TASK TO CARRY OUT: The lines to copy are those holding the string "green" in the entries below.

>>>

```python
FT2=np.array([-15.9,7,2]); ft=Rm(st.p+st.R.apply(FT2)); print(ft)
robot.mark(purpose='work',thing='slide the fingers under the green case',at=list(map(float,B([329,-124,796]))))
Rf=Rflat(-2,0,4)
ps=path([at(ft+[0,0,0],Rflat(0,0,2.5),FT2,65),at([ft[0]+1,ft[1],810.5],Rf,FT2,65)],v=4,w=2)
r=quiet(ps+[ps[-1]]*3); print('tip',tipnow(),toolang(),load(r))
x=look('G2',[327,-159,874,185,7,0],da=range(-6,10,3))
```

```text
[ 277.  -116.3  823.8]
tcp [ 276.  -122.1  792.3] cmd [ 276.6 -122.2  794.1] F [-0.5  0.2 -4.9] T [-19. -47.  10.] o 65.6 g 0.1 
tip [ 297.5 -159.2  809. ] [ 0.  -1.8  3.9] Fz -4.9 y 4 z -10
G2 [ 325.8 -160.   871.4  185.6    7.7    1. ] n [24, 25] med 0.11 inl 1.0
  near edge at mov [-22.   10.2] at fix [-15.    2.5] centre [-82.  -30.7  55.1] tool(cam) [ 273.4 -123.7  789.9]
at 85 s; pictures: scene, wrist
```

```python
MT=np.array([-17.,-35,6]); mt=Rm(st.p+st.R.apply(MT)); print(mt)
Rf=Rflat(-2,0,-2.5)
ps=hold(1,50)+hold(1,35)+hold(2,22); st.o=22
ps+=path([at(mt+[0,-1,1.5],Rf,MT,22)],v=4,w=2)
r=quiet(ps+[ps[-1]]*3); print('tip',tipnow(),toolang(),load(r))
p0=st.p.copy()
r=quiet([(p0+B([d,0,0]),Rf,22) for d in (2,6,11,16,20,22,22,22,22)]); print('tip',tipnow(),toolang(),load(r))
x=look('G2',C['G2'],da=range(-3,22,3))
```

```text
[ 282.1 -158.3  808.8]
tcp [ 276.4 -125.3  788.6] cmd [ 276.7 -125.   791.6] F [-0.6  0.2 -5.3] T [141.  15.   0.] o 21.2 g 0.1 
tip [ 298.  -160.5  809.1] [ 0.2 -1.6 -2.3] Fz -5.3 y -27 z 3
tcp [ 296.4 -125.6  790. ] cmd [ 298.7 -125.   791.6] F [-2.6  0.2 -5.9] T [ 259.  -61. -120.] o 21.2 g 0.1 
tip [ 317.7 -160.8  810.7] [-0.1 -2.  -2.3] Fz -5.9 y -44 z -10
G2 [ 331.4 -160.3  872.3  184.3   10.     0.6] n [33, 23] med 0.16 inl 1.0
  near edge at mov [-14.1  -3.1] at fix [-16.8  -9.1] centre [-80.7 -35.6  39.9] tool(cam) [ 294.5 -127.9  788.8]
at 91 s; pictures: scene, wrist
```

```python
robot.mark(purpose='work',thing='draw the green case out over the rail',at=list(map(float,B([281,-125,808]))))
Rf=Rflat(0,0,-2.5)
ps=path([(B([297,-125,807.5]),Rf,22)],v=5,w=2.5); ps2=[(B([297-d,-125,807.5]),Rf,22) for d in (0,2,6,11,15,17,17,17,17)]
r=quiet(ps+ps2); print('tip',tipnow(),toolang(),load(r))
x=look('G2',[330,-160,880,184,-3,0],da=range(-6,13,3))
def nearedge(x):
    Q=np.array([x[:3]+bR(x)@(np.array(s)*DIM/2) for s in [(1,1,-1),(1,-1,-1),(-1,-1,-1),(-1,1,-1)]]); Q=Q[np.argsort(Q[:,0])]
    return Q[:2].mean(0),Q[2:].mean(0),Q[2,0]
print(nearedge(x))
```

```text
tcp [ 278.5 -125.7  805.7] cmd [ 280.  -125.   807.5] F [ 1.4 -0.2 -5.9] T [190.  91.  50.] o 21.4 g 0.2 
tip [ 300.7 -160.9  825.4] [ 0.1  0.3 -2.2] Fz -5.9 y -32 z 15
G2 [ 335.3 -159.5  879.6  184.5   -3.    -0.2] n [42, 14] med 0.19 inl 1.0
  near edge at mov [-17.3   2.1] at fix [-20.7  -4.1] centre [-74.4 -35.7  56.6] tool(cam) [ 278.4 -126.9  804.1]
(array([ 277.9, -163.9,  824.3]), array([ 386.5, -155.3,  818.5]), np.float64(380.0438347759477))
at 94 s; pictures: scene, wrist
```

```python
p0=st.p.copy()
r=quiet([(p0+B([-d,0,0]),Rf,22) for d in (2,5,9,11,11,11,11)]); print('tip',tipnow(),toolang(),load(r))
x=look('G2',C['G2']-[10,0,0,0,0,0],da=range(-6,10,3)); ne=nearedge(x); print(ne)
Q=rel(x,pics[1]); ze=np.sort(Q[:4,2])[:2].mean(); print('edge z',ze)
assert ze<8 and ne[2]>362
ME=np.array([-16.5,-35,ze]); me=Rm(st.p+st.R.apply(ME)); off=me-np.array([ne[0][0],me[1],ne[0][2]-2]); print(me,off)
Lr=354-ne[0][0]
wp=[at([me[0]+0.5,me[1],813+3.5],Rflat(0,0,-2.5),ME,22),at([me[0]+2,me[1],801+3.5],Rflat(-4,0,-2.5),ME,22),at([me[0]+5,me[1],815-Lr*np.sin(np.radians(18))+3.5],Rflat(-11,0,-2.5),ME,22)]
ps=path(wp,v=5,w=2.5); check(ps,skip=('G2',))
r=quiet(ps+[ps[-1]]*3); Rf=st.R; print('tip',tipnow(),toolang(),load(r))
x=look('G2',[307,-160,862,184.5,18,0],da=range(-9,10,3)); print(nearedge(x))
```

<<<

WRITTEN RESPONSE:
robot.mark(purpose='work',thing='slide the fingers under the green case',at=list(map(float,B([329,-124,796]))))
robot.mark(purpose='work',thing='draw the green case out over the rail',at=list(map(float,B([281,-125,808]))))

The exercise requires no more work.